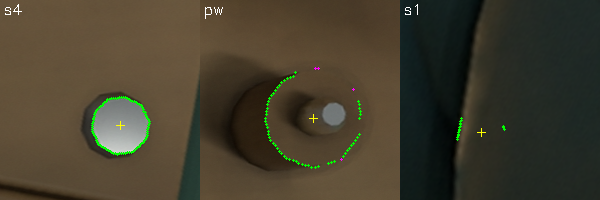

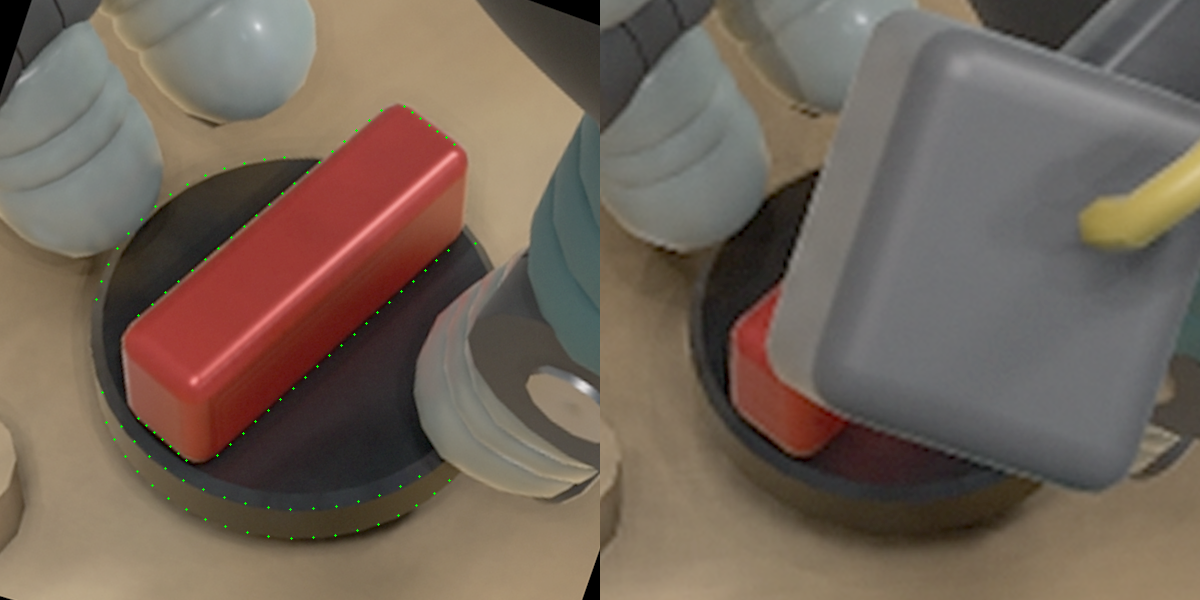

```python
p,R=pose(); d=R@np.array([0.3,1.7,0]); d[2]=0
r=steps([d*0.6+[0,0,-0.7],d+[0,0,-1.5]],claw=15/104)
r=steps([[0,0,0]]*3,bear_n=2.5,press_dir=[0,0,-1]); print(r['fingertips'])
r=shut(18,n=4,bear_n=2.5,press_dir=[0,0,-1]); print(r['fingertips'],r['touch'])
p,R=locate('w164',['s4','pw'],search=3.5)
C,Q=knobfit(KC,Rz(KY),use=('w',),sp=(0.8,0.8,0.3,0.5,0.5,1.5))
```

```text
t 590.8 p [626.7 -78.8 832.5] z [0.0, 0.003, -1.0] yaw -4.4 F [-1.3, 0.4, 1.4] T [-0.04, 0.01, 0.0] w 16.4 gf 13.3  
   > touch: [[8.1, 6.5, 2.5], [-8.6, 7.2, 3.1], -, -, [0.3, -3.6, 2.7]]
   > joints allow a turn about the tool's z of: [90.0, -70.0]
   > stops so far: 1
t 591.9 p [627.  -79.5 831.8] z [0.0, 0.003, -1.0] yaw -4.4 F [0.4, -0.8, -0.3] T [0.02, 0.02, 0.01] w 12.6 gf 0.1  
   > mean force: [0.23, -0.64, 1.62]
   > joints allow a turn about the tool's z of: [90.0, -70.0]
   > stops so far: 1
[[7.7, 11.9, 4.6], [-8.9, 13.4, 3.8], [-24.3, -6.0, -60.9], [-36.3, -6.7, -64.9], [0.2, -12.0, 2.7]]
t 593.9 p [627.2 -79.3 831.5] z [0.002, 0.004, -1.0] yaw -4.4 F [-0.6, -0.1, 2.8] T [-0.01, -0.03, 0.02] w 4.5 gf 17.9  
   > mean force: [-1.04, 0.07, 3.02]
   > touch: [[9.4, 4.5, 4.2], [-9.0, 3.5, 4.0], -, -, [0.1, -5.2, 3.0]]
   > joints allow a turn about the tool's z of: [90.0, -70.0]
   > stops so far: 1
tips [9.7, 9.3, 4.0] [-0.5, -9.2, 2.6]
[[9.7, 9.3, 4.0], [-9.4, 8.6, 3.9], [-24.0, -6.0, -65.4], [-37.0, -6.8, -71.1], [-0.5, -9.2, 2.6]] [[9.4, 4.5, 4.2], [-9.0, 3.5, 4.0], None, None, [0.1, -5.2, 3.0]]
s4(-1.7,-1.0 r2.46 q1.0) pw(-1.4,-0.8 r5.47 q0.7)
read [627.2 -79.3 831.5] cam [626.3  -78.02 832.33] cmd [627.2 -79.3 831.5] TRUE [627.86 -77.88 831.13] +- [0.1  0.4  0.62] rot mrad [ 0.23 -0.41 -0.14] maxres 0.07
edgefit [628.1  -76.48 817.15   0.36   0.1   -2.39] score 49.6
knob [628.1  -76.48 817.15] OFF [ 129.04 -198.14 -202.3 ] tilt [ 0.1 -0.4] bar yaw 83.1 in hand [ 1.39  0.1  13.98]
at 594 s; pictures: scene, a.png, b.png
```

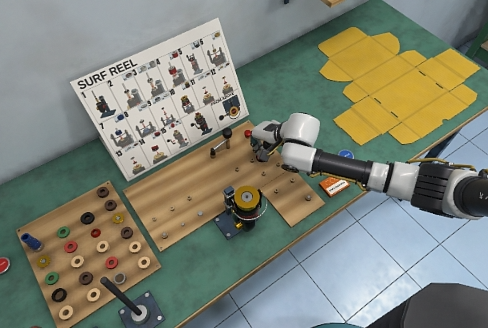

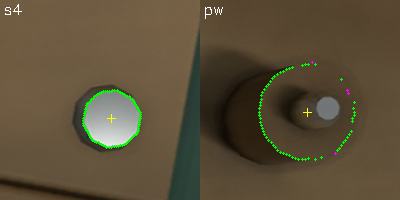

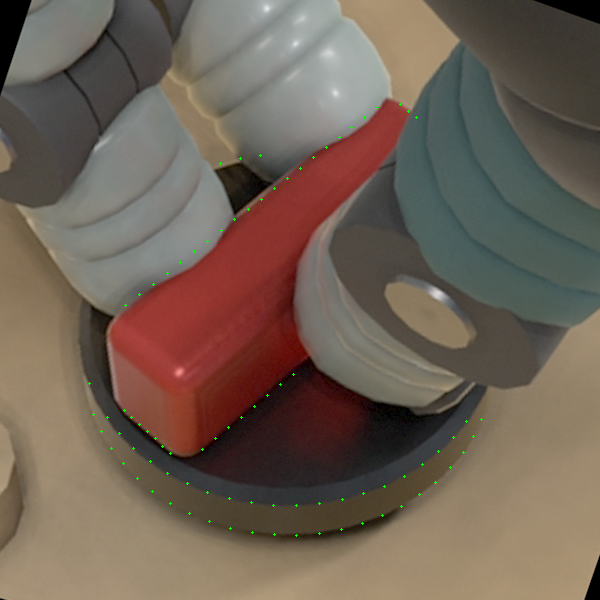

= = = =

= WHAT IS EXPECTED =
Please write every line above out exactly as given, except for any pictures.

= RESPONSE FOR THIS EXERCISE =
```python
p,R=pose(); d=R@np.array([0.3,1.7,0]); d[2]=0
r=steps([d*0.6+[0,0,-0.7],d+[0,0,-1.5]],claw=15/104)
r=steps([[0,0,0]]*3,bear_n=2.5,press_dir=[0,0,-1]); print(r['fingertips'])
r=shut(18,n=4,bear_n=2.5,press_dir=[0,0,-1]); print(r['fingertips'],r['touch'])
p,R=locate('w164',['s4','pw'],search=3.5)
C,Q=knobfit(KC,Rz(KY),use=('w',),sp=(0.8,0.8,0.3,0.5,0.5,1.5))
```

```text
t 590.8 p [626.7 -78.8 832.5] z [0.0, 0.003, -1.0] yaw -4.4 F [-1.3, 0.4, 1.4] T [-0.04, 0.01, 0.0] w 16.4 gf 13.3  
   > touch: [[8.1, 6.5, 2.5], [-8.6, 7.2, 3.1], -, -, [0.3, -3.6, 2.7]]
   > joints allow a turn about the tool's z of: [90.0, -70.0]
   > stops so far: 1
t 591.9 p [627.  -79.5 831.8] z [0.0, 0.003, -1.0] yaw -4.4 F [0.4, -0.8, -0.3] T [0.02, 0.02, 0.01] w 12.6 gf 0.1  
   > mean force: [0.23, -0.64, 1.62]
   > joints allow a turn about the tool's z of: [90.0, -70.0]
   > stops so far: 1
[[7.7, 11.9, 4.6], [-8.9, 13.4, 3.8], [-24.3, -6.0, -60.9], [-36.3, -6.7, -64.9], [0.2, -12.0, 2.7]]
t 593.9 p [627.2 -79.3 831.5] z [0.002, 0.004, -1.0] yaw -4.4 F [-0.6, -0.1, 2.8] T [-0.01, -0.03, 0.02] w 4.5 gf 17.9  
   > mean force: [-1.04, 0.07, 3.02]
   > touch: [[9.4, 4.5, 4.2], [-9.0, 3.5, 4.0], -, -, [0.1, -5.2, 3.0]]
   > joints allow a turn about the tool's z of: [90.0, -70.0]
   > stops so far: 1
tips [9.7, 9.3, 4.0] [-0.5, -9.2, 2.6]
[[9.7, 9.3, 4.0], [-9.4, 8.6, 3.9], [-24.0, -6.0, -65.4], [-37.0, -6.8, -71.1], [-0.5, -9.2, 2.6]] [[9.4, 4.5, 4.2], [-9.0, 3.5, 4.0], None, None, [0.1, -5.2, 3.0]]
s4(-1.7,-1.0 r2.46 q1.0) pw(-1.4,-0.8 r5.47 q0.7)
read [627.2 -79.3 831.5] cam [626.3  -78.02 832.33] cmd [627.2 -79.3 831.5] TRUE [627.86 -77.88 831.13] +- [0.1  0.4  0.62] rot mrad [ 0.23 -0.41 -0.14] maxres 0.07
edgefit [628.1  -76.48 817.15   0.36   0.1   -2.39] score 49.6
knob [628.1  -76.48 817.15] OFF [ 129.04 -198.14 -202.3 ] tilt [ 0.1 -0.4] bar yaw 83.1 in hand [ 1.39  0.1  13.98]
at 594 s; pictures: scene, a.png, b.png
```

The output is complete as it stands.